Life, Death, and the Little Things

First, thanks to all of you who sent me kind words yesterday as I talked about how my friend Terry’s passing made me feel. She was one of the people I talked about in my post Welcoming Death and Treasuring Lives, which I also published in our Friends of La Leche League newsletter, Continuum, in the most recent edition (that issue is just for subscribers, but back issues are available at the link, if you want to see what the newsletter is like).

Terry!

I know Terry’s legacy will live on, through her art, books she wrote and illustrated, the students she helped educate, and the many memories all of her friends have of her, like when her surrogate, Flat Terry, went all around the world visiting friends and giving them paper hugs. She was so creative, so very human, and a great friend. Was she perfect? No. Who is? We are all glad to have known her. I’m honestly not up to writing a long tribute, because I’m just so sad. But, here’s a nice tribute my friend Nancy Sherwood wrote.

Stephanie was one FUN woman.

Sadly, my online friend Stephanie Jordan, who was the other person I talked about living her life to the fullest, passed away yesterday. I’m just so impressed with how well she continued to enjoy every day, no matter how sick she got, and how wonderfully she prepared her children for life after she was gone. I’m so glad they got a lot of time to spend together and make memories. Again, rather than summarize her journey, I’ll let you read what Nancy S. said in her blog. I’m glad she was able to keep herself together and share these memories!

While people were commenting on my post from yesterday, another friend let me know of an LLL Leader’s passing, a woman named Beth O’Donnell. I didn’t know Beth (though I may have met her at one of those conferences where I met so many women), but when I read her lovely obituary, I realized how much in common I had with her and what great contributions she’d made to the world. She was a teacher of the Our Whole Lives curriculum that my children studied at our Unitarian Universalist church, so I know Beth helped babies, mothers, children and future children. Wow. But it was also just nice to read about her interests and travels. It’s like I got to know her a little.

I feel privileged that one of my volunteer “jobs” is to maintain the web pages for We Remember, which honors La Leche League Leaders (and others who have contributed to that organization) who have passed away. Their names are also inscribed in a book, which is taken to ceremonies – this year there will be a virtual ceremony at an online conference. I read every one of the obituaries that are shared, and I’m really happy how many of them include little tidbits that make the person I’m paying tribute to come alive again in my mind. I’m really grateful to the family members who pause in their grief to share the lives of the people they loved, so others can carry their memories as well.

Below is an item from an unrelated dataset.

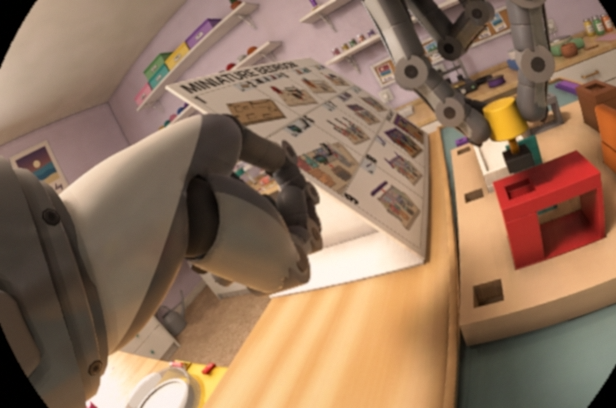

I’m not sure why, but reading about these wonderful volunteers always inspires me. Go ahead, take a look! You can even post a memorial to someone who mentored you, share news of an LLL Leader’s passing, or make a contribution to Friends of LLL’s work in their name (you will see that I’ve done it a few times lately).

One of the first entries in this blog had a photo of Dr. Thoms!

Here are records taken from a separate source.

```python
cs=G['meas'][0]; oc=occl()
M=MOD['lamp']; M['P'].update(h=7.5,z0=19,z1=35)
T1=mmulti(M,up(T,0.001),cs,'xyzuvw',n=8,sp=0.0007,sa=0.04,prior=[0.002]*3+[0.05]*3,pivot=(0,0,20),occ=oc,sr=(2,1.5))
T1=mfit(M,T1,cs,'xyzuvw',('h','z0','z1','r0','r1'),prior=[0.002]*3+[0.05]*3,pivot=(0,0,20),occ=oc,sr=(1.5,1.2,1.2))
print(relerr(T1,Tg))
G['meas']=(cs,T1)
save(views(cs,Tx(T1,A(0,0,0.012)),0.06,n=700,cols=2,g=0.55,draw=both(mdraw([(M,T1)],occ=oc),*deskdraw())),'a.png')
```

And speaking of people who volunteer their time…yesterday, I also found out that one of our Master Naturalist mentors, an amazing human being named Alston Thoms had passed away in June, and we hadn’t heard about it (I did touch on this yesterday, but I want to say more). If you read his memorial page, you’ll see what a real treasure the world lost when his life ended. I learned so much about the Native Americans who lived in this part of Texas from him, and I always hungered to learn more. His teachings will live on through the work of his graduate students and the many Master Naturalists he generously taught through the years.

Here’s what I said about him in my blog from early in my Master Naturalist career:

We also had a very interesting speaker, Prof. Alston Thoms, an anthropologist from Texas A&M. He is an expert on Native American history, and focused the talk for us on what people ate in past centuries in this area. It was lots of roots and berries, cooked in earth ovens (which he does yearly for his grad students). The most “duh” moment came when he asked what the most common food source would have been. It took a while to realize that of course, it was the white-tailed deer. It’s been in the area as long as humans have, and always on the list for what’s for dinner!

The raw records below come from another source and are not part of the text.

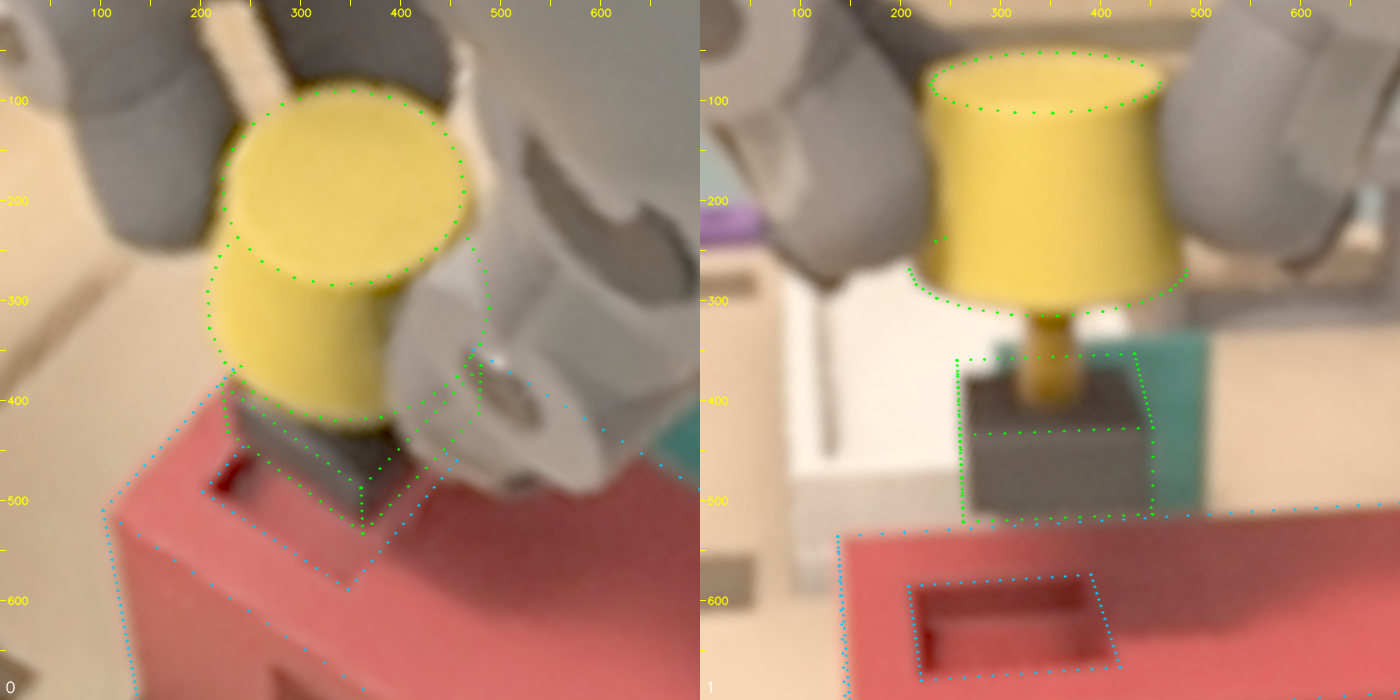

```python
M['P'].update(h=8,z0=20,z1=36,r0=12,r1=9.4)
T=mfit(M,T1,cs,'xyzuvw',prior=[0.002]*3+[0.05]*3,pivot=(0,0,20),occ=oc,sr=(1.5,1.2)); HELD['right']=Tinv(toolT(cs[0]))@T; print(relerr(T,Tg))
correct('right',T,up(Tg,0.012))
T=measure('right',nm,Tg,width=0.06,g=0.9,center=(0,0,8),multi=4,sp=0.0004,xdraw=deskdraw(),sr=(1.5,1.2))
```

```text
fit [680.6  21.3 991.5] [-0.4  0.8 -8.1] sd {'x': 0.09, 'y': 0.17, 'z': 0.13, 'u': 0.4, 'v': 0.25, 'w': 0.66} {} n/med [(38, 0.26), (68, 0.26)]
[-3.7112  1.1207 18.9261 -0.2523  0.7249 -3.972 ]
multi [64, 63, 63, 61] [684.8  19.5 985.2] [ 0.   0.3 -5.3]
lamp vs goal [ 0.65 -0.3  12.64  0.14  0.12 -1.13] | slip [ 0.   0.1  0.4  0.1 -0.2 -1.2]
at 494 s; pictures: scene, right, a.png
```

I could listen to this guy all day long.

Proud of Me, May 14, 2018

So, please. If someone you care about is no longer with us, share your memories. They can mean a lot, even to people who didn’t know them, and the little things, their quirks, their stories, their adventures…they can mean more than you know to someone else.

What’s My Problem?

My brain is not working, that’s my problem. Somehow, I’ve allowed myself to fall into a pretty deep hole of depression, low self esteem, or hyper-protectiveness to where anything I try to do that even remotely resembles work is a huge hurdle. Anything that has drama, misunderstandings, unkind behavior and the like makes me want to flee, and it’s spilled over into my volunteer work the most. It’s hurting my head to write this, but I’m going to, anyway. Someone has to say something, and perhaps if it’s me, I’ll feel better and more like keeping on.

“What is happening in her head? Ooh, I wish I knew!” (paraphrasing Pete Townshend in Tommy)

What’s happened is that one of my “triggers” has been triggered. It bugs me, because I’ve worked really hard to get past it, but I’m getting the idea that I didn’t get past it; rather I buried it. I’ve talked about my issues with La Leche League before, but I’m going to briefly re-hash a bit to explain why I’ve been so messed up for the past month or two.

First, I love the friends I made in LLL. Love them to pieces. They are some amazing people. But, the organization itself keeps repeating its mistakes, as if no one learns from history (which is probably true). In a majority-women organization with a strong, focused mission, many people get “power” for the first time. And it really screws up some people’s senses of right and wrong, and for some reason empowers them to bring new things into the mission (like natural childbirth, co-sleeping, baby wearing, etc.)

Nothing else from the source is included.